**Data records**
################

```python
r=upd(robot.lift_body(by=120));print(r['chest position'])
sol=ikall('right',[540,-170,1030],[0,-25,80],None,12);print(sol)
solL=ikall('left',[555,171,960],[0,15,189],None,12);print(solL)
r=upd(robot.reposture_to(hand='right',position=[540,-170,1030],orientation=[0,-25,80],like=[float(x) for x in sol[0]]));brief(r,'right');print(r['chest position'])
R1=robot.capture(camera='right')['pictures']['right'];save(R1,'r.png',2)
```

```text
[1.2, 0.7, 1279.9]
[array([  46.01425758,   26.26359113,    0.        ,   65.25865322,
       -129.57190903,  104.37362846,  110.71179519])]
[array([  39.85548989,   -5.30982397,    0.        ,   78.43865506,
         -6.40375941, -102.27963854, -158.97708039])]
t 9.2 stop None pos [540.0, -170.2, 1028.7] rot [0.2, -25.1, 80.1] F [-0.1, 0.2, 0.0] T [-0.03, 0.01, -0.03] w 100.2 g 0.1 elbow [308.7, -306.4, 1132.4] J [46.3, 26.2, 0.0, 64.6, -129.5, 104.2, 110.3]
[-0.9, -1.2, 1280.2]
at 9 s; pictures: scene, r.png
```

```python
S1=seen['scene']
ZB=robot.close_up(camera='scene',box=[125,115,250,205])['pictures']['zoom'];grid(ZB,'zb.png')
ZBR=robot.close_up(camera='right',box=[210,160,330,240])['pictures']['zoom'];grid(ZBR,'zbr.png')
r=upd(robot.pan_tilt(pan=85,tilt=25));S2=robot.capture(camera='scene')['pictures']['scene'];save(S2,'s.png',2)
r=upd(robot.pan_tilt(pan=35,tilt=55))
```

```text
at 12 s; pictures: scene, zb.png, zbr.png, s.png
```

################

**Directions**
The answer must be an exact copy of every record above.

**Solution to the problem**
```python
r=upd(robot.lift_body(by=120));print(r['chest position'])
sol=ikall('right',[540,-170,1030],[0,-25,80],None,12);print(sol)
solL=ikall('left',[555,171,960],[0,15,189],None,12);print(solL)
r=upd(robot.reposture_to(hand='right',position=[540,-170,1030],orientation=[0,-25,80],like=[float(x) for x in sol[0]]));brief(r,'right');print(r['chest position'])
R1=robot.capture(camera='right')['pictures']['right'];save(R1,'r.png',2)
```

```text
[1.2, 0.7, 1279.9]
[array([  46.01425758,   26.26359113,    0.        ,   65.25865322,
       -129.57190903,  104.37362846,  110.71179519])]
[array([  39.85548989,   -5.30982397,    0.        ,   78.43865506,
         -6.40375941, -102.27963854, -158.97708039])]
t 9.2 stop None pos [540.0, -170.2, 1028.7] rot [0.2, -25.1, 80.1] F [-0.1, 0.2, 0.0] T [-0.03, 0.01, -0.03] w 100.2 g 0.1 elbow [308.7, -306.4, 1132.4] J [46.3, 26.2, 0.0, 64.6, -129.5, 104.2, 110.3]
[-0.9, -1.2, 1280.2]
at 9 s; pictures: scene, r.png
```

```python
S1=seen['scene']
ZB=robot.close_up(camera='scene',box=[125,115,250,205])['pictures']['zoom'];grid(ZB,'zb.png')
ZBR=robot.close_up(camera='right',box=[210,160,330,240])['pictures']['zoom'];grid(ZBR,'zbr.png')
r=upd(robot.pan_tilt(pan=85,tilt=25));S2=robot.capture(camera='scene')['pictures']['scene'];save(S2,'s.png',2)
r=upd(robot.pan_tilt(pan=35,tilt=55))
```

```text
at 12 s; pictures: scene, zb.png, zbr.png, s.png
```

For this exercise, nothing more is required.